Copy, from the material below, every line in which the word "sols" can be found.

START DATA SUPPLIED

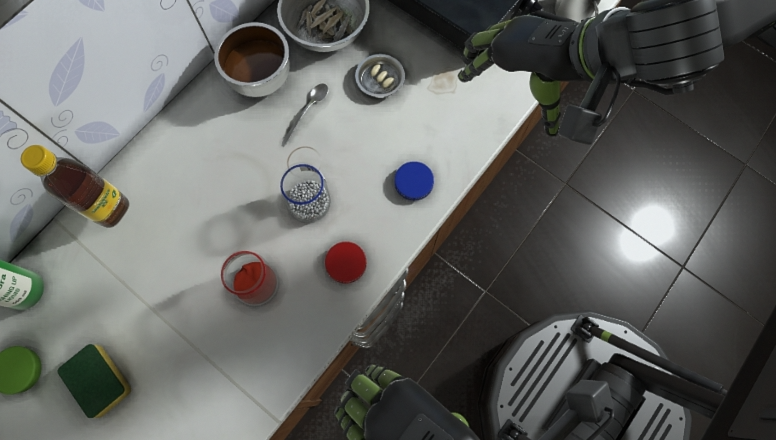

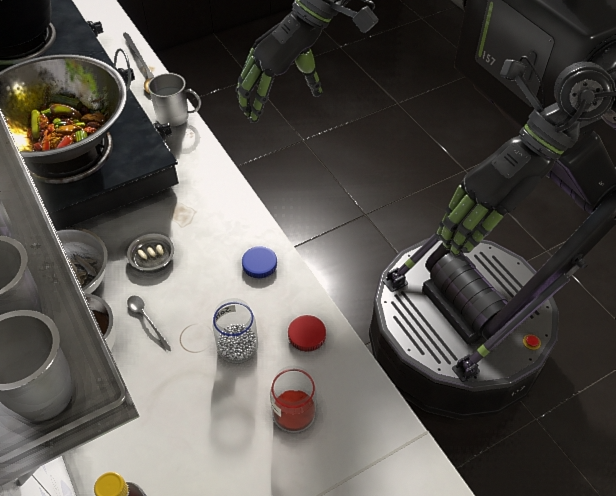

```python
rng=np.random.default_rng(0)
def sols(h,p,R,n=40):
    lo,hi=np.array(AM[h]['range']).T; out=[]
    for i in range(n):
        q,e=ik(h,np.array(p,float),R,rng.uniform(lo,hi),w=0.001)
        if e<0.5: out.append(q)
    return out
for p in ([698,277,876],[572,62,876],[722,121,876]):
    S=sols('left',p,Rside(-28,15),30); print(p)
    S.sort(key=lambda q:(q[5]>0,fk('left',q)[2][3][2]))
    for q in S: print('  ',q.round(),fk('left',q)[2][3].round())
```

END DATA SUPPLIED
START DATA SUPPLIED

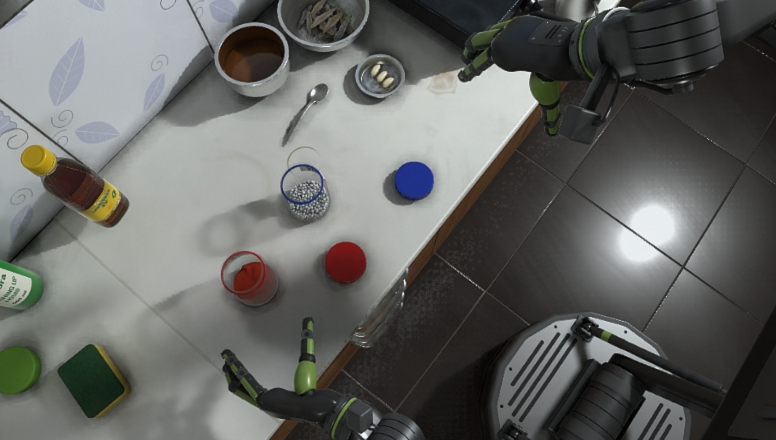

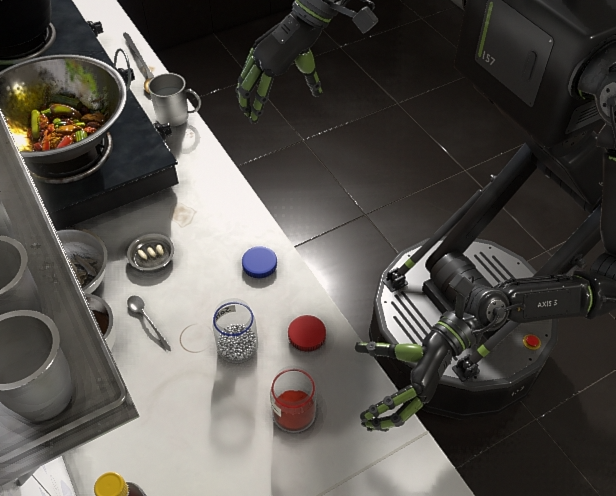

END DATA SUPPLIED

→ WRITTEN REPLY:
def sols(h,p,R,n=40):
    S=sols('left',p,Rside(-28,15),30); print(p)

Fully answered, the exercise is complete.